Joe Gibbs Racing driver Martin Truex Jr. arrives in Northern California as the defending race winner and his JGR teammate Kyle Busch has a pair of wins at the track as well. But there are four other drivers ranked among the Playoffs Top 16 who have won at Sonoma before, still looking for a first sip of winner’s wine this weekend as they march towards the Fall Playoffs.

Four former Sonoma winners – Kevin Harvick, Clint Bowyer, Kurt Busch and Jimmie Johnson – are all winless on the season, but ranked inside that Playoff’s Top 16 arriving in California. By their standards a win this week isn’t just do-able, it’s over-due.

Harvick won at Sonoma in 2017 and was runner-up to Truex last year. The driver of the No. 4 Stewart-Haas Racing Ford Mustang earned eight wins a year ago in his valiant challenge for the 2018 title and had scored five trophies by Father’s Day. But this season, Harvick shows up in his native California eager and highly motivated to earn his first victory of the season and restore his championship mojo.

Harvick has finished in the top-10 or better in four of the last five Sonoma races. His Stewart-Haas Racing teammate Clint Bowyer boasts the same favorable statistic – in fact, the 2012 Sonoma winner was third last year, runner-up in 2017 and third in 2015. His eight top-five finishes are most in the field this week.

Kurt Busch, who drives for Chip Ganassi Racing, won at Sonoma in 2011 and has finished in the top-10 in seven of the last eight races there – including runner-up to his younger brother Kyle in 2015.

Perhaps no driver in the top 16 is more motivated to sip a glass of winner’s wine and hoist a trophy then seven-time series champion Jimmie Johnson, who is looking for his first victory in over two seasons. He won at Sonoma in 2010 and had top-10s in 2014 and 2015.

It’s an interesting evolution for road racing in NASCAR. In the early days of the sport, drivers tended to be all-in or way-off when it came to the non-oval venues. Some certainly adapted well to the road course challenges, others worked hard at it and even attended Bob Bondurant race schools to bone up. Some had previous road course experience in other series.
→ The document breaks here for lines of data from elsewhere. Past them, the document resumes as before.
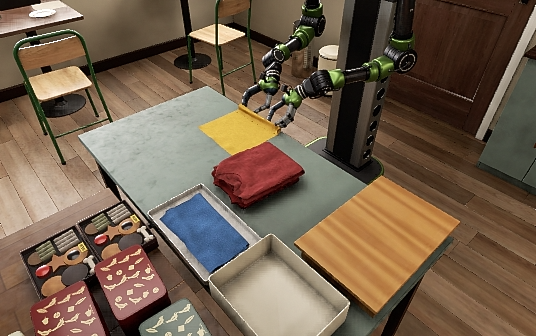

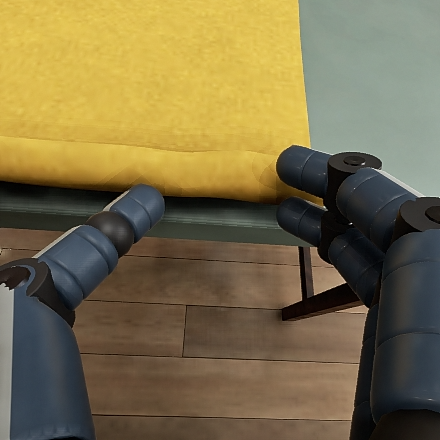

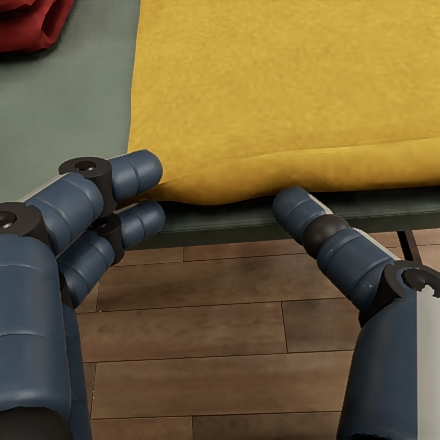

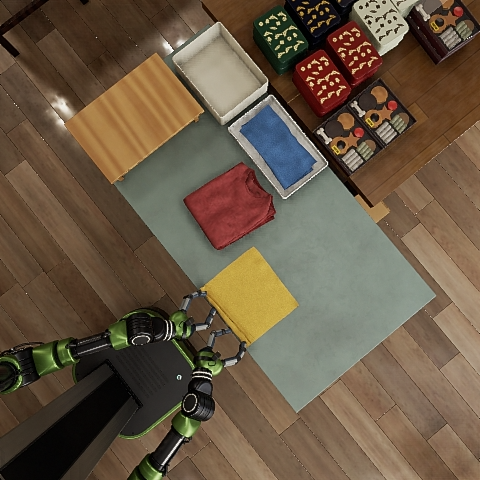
Ricky Rudd, who always liked road course racing, won the very first Sonoma race in 1989 and NASCAR Hall of Famer Rusty Wallace – another who took to this form of racing well – won the next year. Each of the two drivers won twice at Sonoma over their careers. Ernie Irvan, another Californian, scored two wins at Sonoma in the early 1990s and NASCAR Hall of Famer Mark Martin won at Sonoma in 1997.

Even in the years thereafter, renowned road racers such as Robby Gordon (2003), and Juan Pablo Montoya (2007) scored Sonoma trophies and set the bar. And new NASCAR Hall of Famer Jeff Gordon, who was born minutes away from the Sonoma course, also took to that brand of competition, winning a track record five times in his career – including three consecutive times from 1998-2000.
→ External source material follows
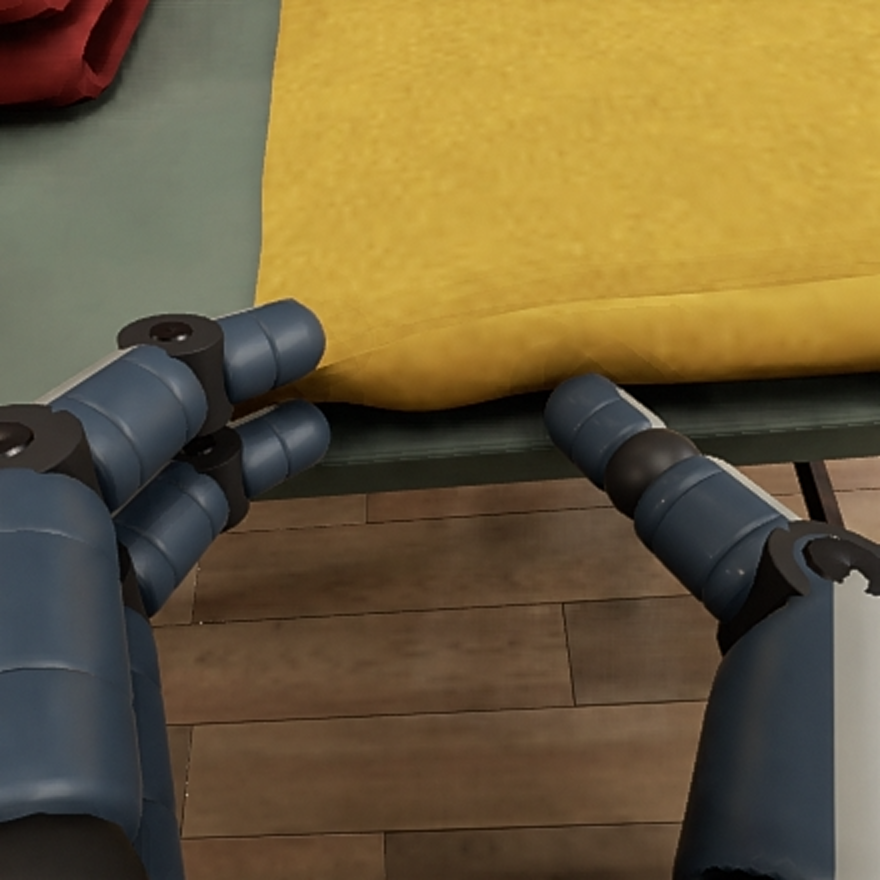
But as the sport evolved and the championship format changed – essentially shortening the regular season by 10 races to make way for the Playoffs – it became essential for all the Monster Energy Series drivers to shift their road course game into a higher gear.

At the series’ other traditional road course track, the historic Watkins Glen (N.Y.) International, there have been five different winners in the last five races from A.J. Allmendinger in 2014 (his first series victory) to first-time road course winners Joey Logano in 2015, Denny Hamlin in 2016, Truex in 2017 and Chase Elliott in 2018. Ryan Blaney scored his first non-oval series win on the Charlotte ROVAL’s debut last year – a hybrid course of infield turns and the Charlotte Motor Speedway banking.
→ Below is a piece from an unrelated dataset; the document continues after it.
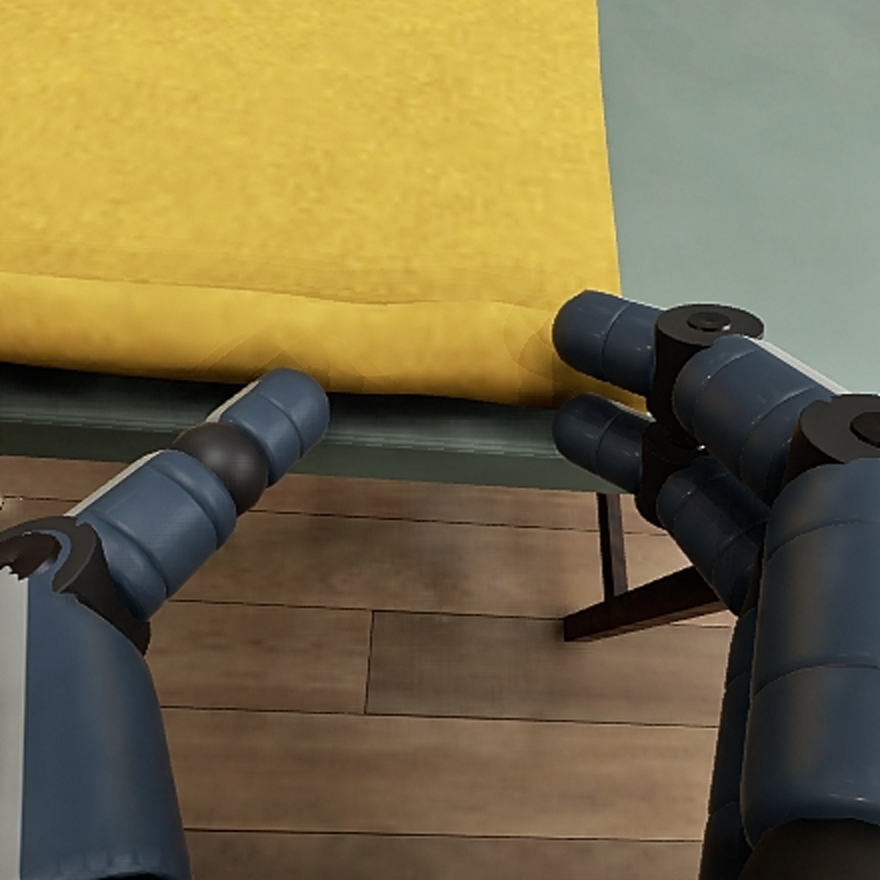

The unique challenges presented by Sonoma’s road course – including the reintroduction of the famed “Carousel” turn – present a prime opportunity for some of the sport’s biggest names and championship hopefuls to break into the Busch-Truex-Keselowski “Big Winner’s” party this season. And it makes this week’s stop even more crucial in the championship setting.